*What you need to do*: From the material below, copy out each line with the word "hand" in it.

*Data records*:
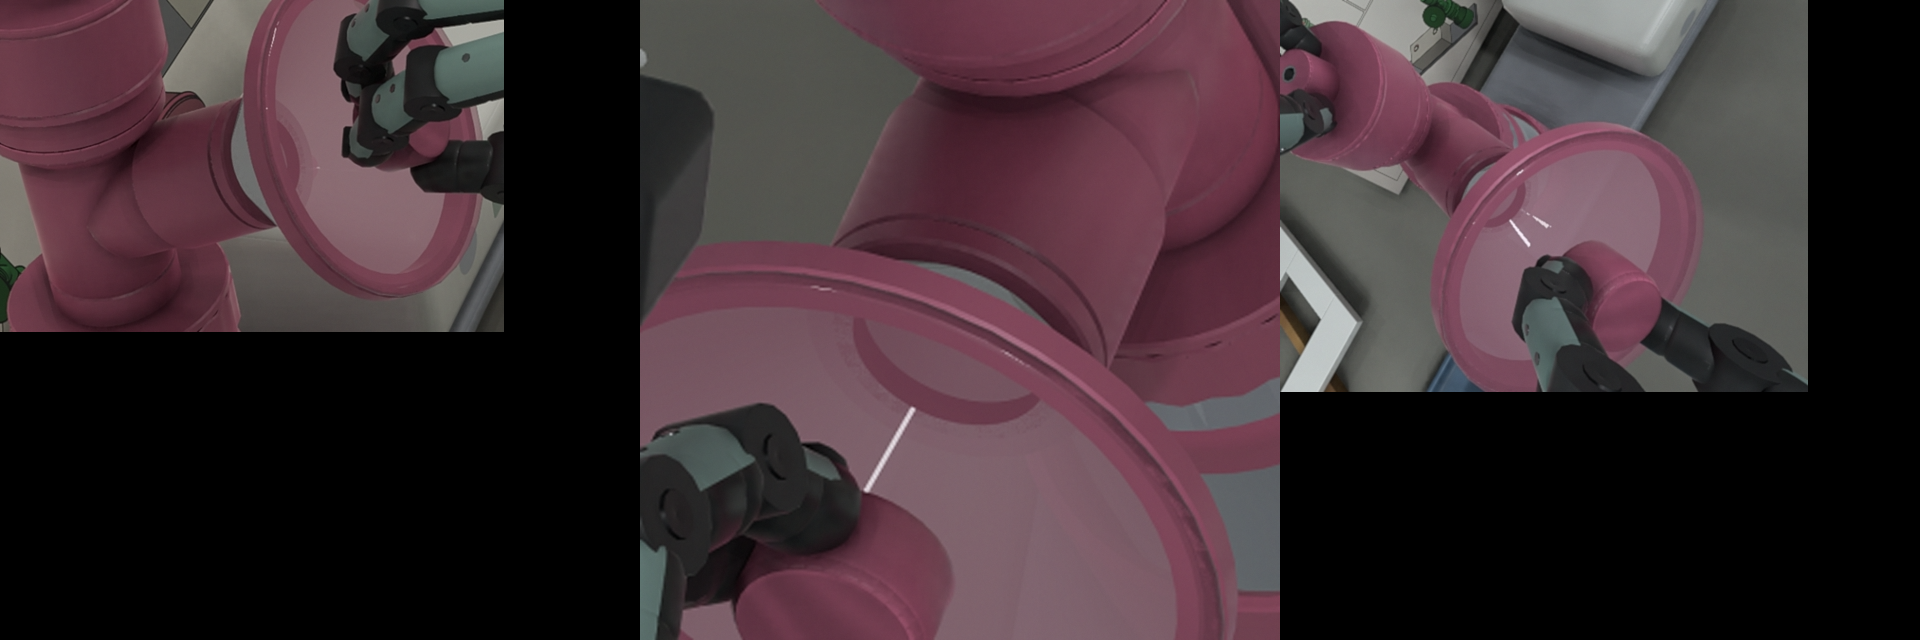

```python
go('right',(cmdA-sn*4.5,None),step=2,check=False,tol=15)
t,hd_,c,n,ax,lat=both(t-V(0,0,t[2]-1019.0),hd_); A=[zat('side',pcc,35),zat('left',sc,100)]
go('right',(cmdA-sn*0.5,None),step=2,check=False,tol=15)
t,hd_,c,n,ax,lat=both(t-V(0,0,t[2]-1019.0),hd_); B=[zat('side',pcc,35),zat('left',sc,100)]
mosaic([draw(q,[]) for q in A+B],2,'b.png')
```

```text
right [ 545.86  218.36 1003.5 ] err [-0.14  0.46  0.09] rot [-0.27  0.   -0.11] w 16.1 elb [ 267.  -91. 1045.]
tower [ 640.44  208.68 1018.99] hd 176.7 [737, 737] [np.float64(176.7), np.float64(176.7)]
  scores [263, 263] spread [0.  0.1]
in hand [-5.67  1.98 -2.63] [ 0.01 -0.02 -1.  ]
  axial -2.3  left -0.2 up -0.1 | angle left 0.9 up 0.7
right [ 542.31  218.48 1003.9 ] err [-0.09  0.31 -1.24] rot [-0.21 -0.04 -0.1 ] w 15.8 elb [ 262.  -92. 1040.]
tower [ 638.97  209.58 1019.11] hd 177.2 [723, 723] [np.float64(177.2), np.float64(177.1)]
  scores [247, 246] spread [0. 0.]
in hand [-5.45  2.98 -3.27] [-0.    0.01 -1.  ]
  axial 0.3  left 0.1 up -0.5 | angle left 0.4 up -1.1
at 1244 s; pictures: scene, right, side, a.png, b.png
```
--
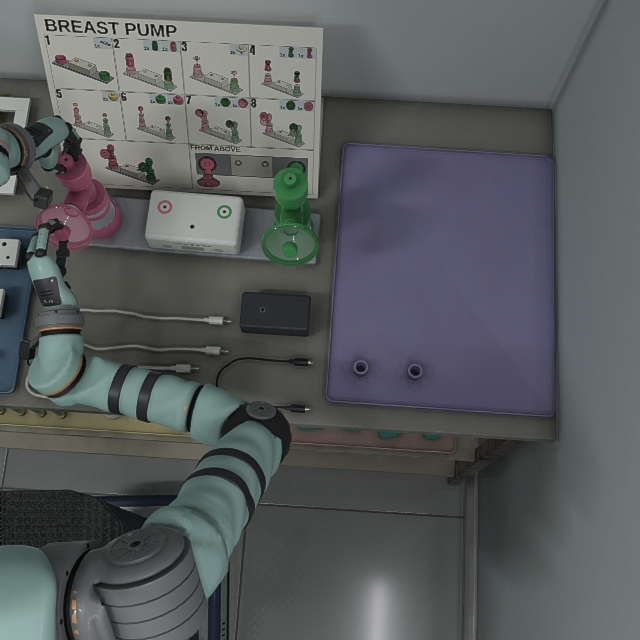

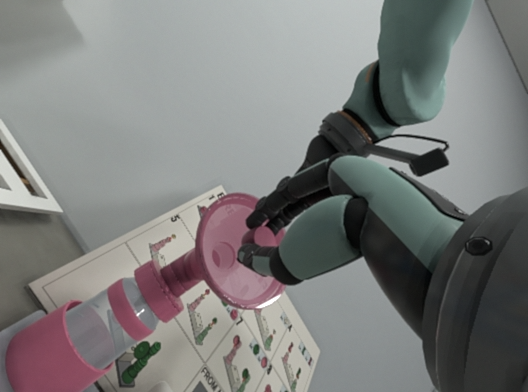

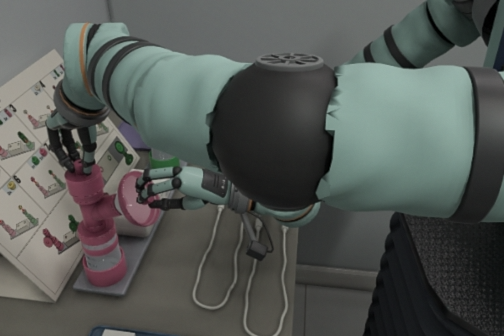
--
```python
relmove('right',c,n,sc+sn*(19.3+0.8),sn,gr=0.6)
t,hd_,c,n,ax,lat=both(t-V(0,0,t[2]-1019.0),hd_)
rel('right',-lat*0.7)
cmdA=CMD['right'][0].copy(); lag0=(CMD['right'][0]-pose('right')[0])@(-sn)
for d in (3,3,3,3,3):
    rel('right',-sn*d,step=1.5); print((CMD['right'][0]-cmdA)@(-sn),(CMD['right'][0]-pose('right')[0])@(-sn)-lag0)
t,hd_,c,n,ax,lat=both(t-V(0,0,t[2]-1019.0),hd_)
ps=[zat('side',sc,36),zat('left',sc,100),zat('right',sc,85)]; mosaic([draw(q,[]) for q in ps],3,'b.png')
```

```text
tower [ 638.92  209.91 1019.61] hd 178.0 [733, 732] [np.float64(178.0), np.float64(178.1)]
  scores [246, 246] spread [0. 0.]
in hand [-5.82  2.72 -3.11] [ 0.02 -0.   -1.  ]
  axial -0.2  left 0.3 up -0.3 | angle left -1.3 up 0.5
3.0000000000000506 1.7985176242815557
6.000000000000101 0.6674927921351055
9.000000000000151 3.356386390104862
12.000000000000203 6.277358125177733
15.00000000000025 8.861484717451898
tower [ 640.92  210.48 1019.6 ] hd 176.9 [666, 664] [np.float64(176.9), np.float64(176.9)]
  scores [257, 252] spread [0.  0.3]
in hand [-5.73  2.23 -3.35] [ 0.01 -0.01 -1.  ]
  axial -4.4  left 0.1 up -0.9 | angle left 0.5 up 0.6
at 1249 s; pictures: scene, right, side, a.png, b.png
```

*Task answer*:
in hand [-5.67  1.98 -2.63] [ 0.01 -0.02 -1.  ]
in hand [-5.45  2.98 -3.27] [-0.    0.01 -1.  ]
in hand [-5.82  2.72 -3.11] [ 0.02 -0.   -1.  ]
in hand [-5.73  2.23 -3.35] [ 0.01 -0.01 -1.  ]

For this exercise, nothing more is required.